September is always a pivotal month of the year, especially in the garden. When the children go back to school you can guarantee we will have some fantastic weeks of weather, but the evenings are cooler and a real autumnal feel creeps in as the evenings get darker.

It’s time now to plan ahead, so I will be dreaming up some spring-flowering bulb combinations, before placing my order and planting them out before the end of October. My bulb list is long and varied, but it will have to be cut back considerably, or, as in previous years, I will find bags of unplanted bulbs left in February and I don’t want that.

Meanwhile, for September colour that will see you through to the winter, here are some of our favourites.

Rudbekia Goldstrum

Rudbeckia fulgida var. sullivantii ‘Goldsturm’ bears wide, black-eyed, single, yellow daisy flowers with cone-shaped, black-brown centres from August to October. It’s ideal for creating a splash of late-summer colour in ornamental borders and works well in prairie-style schemes with ornamental grasses. It’s short enough not to need staking, and doesn’t spread so fast that frequent division is necessary, making it a very easy-care plant.

Use it between other plants in a flower border, as it tolerates light shade, to extend the flowering season late into the year. The Royal Horticultural Society has given it its prestigious Award of Garden Merit.

Echinancea Purpurea

Echinaceas have grown in popularity in recent years, thanks to the trend for prairie-style planting. They’re easy to grow as they tolerate most soils, and their sturdy nature means that staking is unnecessary.

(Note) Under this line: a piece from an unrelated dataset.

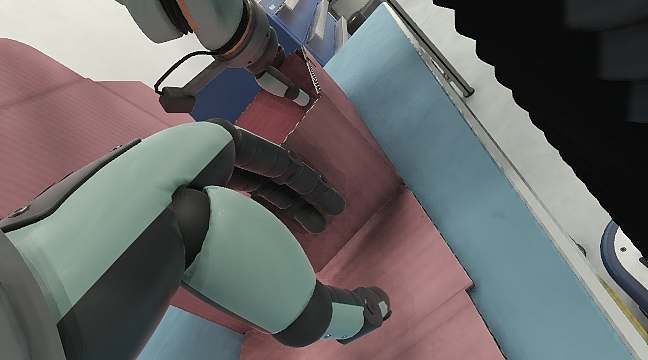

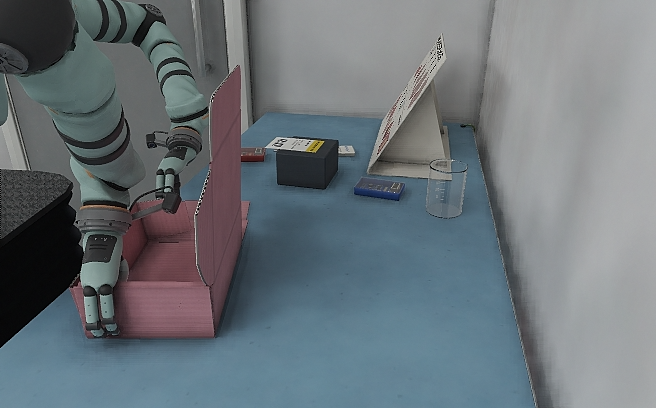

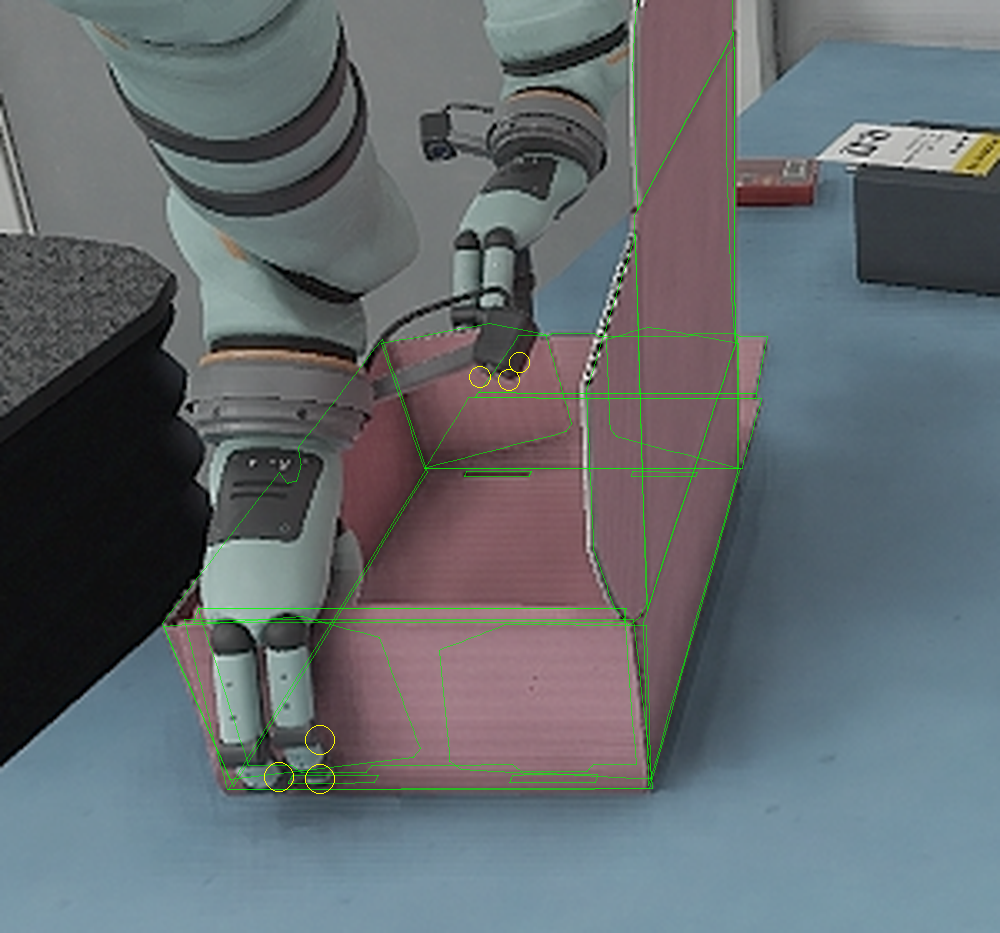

Echinacea purpurea has pink, daisy-like flowers with a large, cone-shaped centre. It’s perfect for growing in drifts among the border or among grasses and rudbeckias in a prairie-style planting scheme, and is extremely attractive to pollinators. Its flowers are long-lived and are excellent for cutting.

Panicum virgatum 'Prairie Sky'

Commonly known as switchgrass, is a perennial, deciduous grass native to the prairies of North America. In gardens, it’s particularly valued for the upright foliage, masses of hazy flowers in early autumn followed by gorgeous autumn colour.

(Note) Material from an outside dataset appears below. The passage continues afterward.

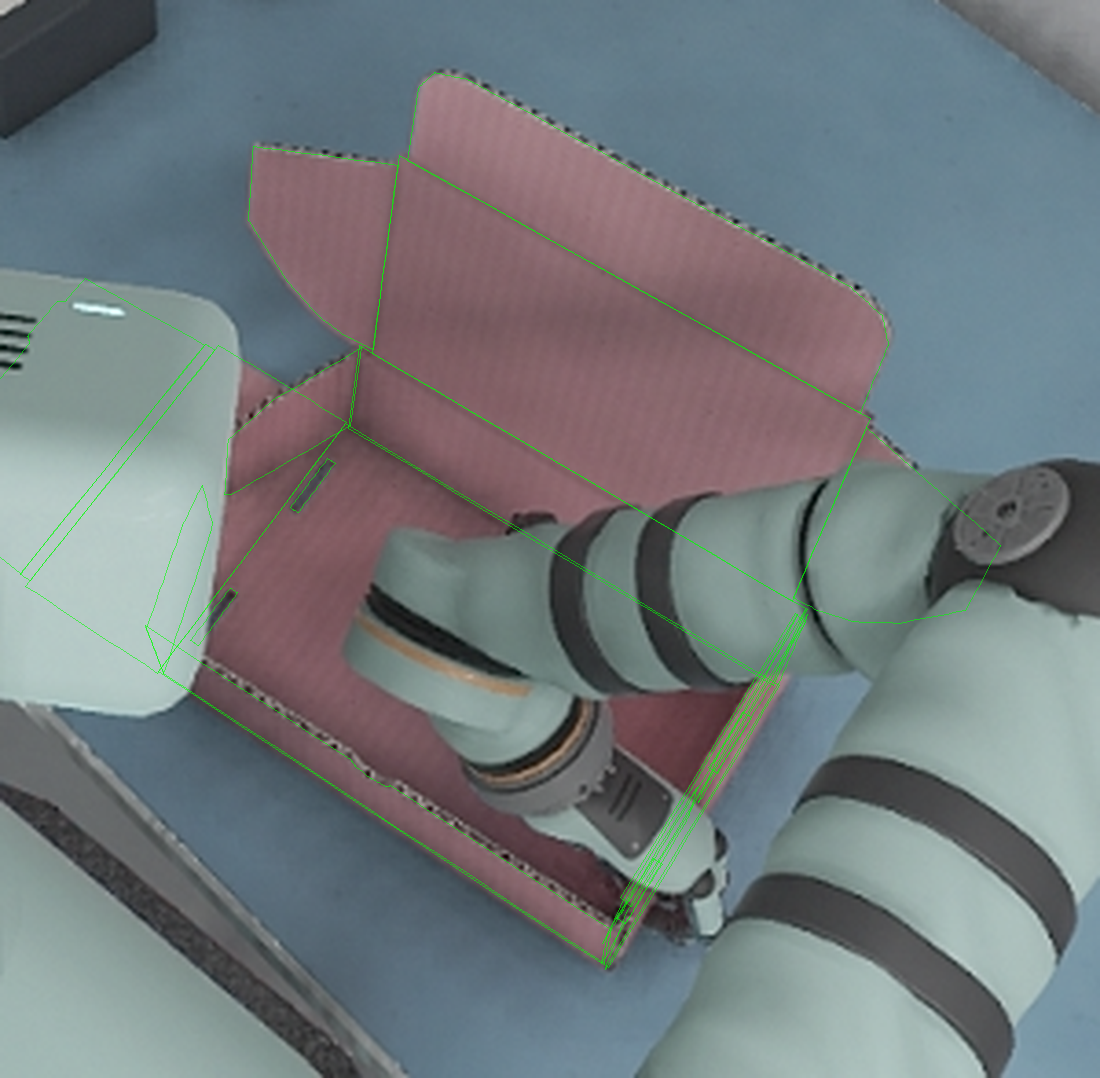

Panicum virgatum ‘Prairie Sky’ has glaucous, blue-green foliage topped with blue-green flowers in early autumn. It looks fabulous planted in bold clumps that can sway in the breeze. Later in autumn, the foliage turns a lovely golden-yellow colour.

Crocosmia Lucifer

Crocosmia ‘Lucifer’ adds a tropical flair to any gardens. It flowers from mid-summer and continues into the autumn, with brilliant flame red flowers standing in rows on wiry, gracefully arched stems that are perfect for cutting.

Crocosmia’s broad, sword-like leaves are attractive even when the plants are not in bloom and, from a design standpoint, are effective for adding a spiky textured element to the garden.

Nandina Firepower

Firepower is a compact, slow-growing shrub.

It offers a festival of colours with its pinnate foliage, broad embossed leaflets, from pink in spring to light green in summer, which then turn bright red in autumn and winter.

It produces conical clusters of small, star-shaped white flowers in mid-summer among bamboo-like leaves.

In autumn, the leaves turn shades of fiery red and copper and the flowers are followed by shiny, round, scarlet fruits.

With several seasons of interest, this dwarf form of heavenly bamboo is a hardworking plant for a sunny spot, especially where border space is limited.

Pennisteum Red Pony Tails

This is a lovely grass with mounds of bright green foliage, which is topped with large bottlebrush-like flowers which open distinctly red fading through purple shades to beige.

It needs a sunny, well-drained spot.

It grows up to between 80cm and one metre tall, and is deciduous so cut it back to ground level in February for strong new growth.